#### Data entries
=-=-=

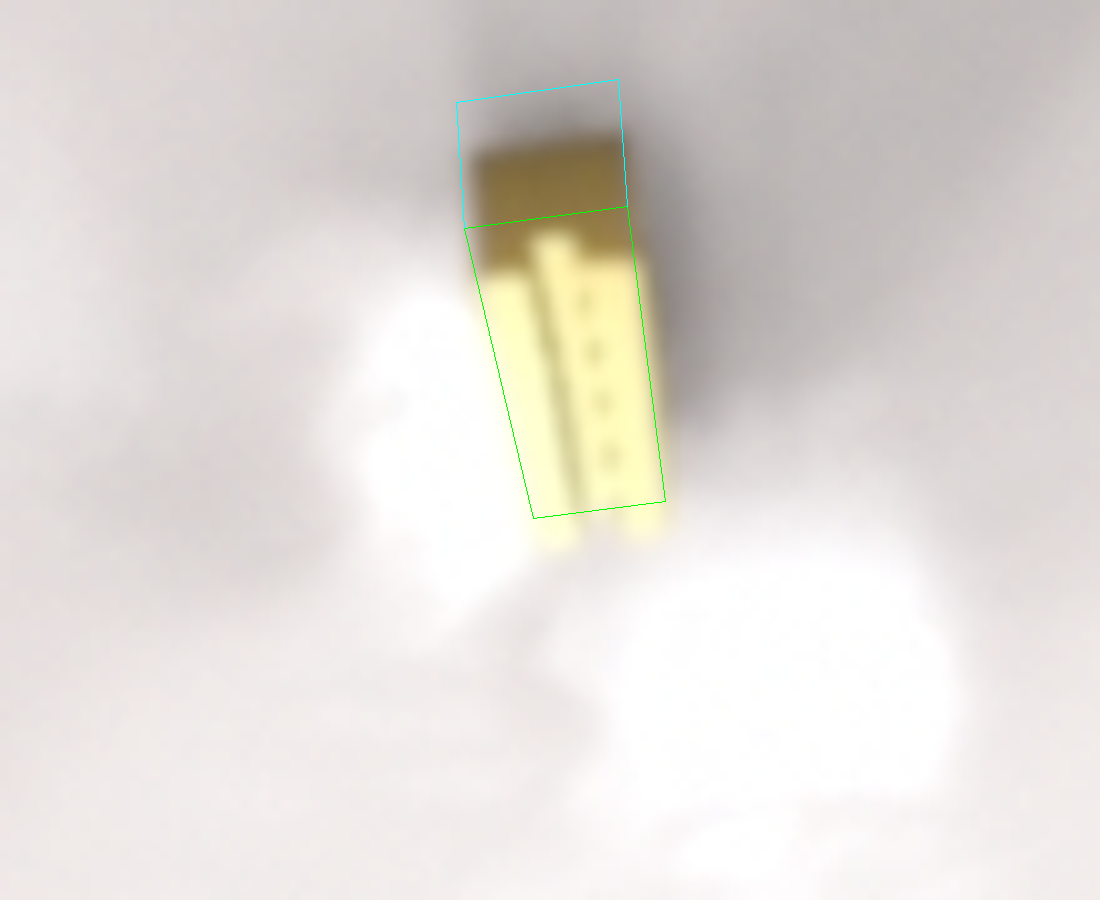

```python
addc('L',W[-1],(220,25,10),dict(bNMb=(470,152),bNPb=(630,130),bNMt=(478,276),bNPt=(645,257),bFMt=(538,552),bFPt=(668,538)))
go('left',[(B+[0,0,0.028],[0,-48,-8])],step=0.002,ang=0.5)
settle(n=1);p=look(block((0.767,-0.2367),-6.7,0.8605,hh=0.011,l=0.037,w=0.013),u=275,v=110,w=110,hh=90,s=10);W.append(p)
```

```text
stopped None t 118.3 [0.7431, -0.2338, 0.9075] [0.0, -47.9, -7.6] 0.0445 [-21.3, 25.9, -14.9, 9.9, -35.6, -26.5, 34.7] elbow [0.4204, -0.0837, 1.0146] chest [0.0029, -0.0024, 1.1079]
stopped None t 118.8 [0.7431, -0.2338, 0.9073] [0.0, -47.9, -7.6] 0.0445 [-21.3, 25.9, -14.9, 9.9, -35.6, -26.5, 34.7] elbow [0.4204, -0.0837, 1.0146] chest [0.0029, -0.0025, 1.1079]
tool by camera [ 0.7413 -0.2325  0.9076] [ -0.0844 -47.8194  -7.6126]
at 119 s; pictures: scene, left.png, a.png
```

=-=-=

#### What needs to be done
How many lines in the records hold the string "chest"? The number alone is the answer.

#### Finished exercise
2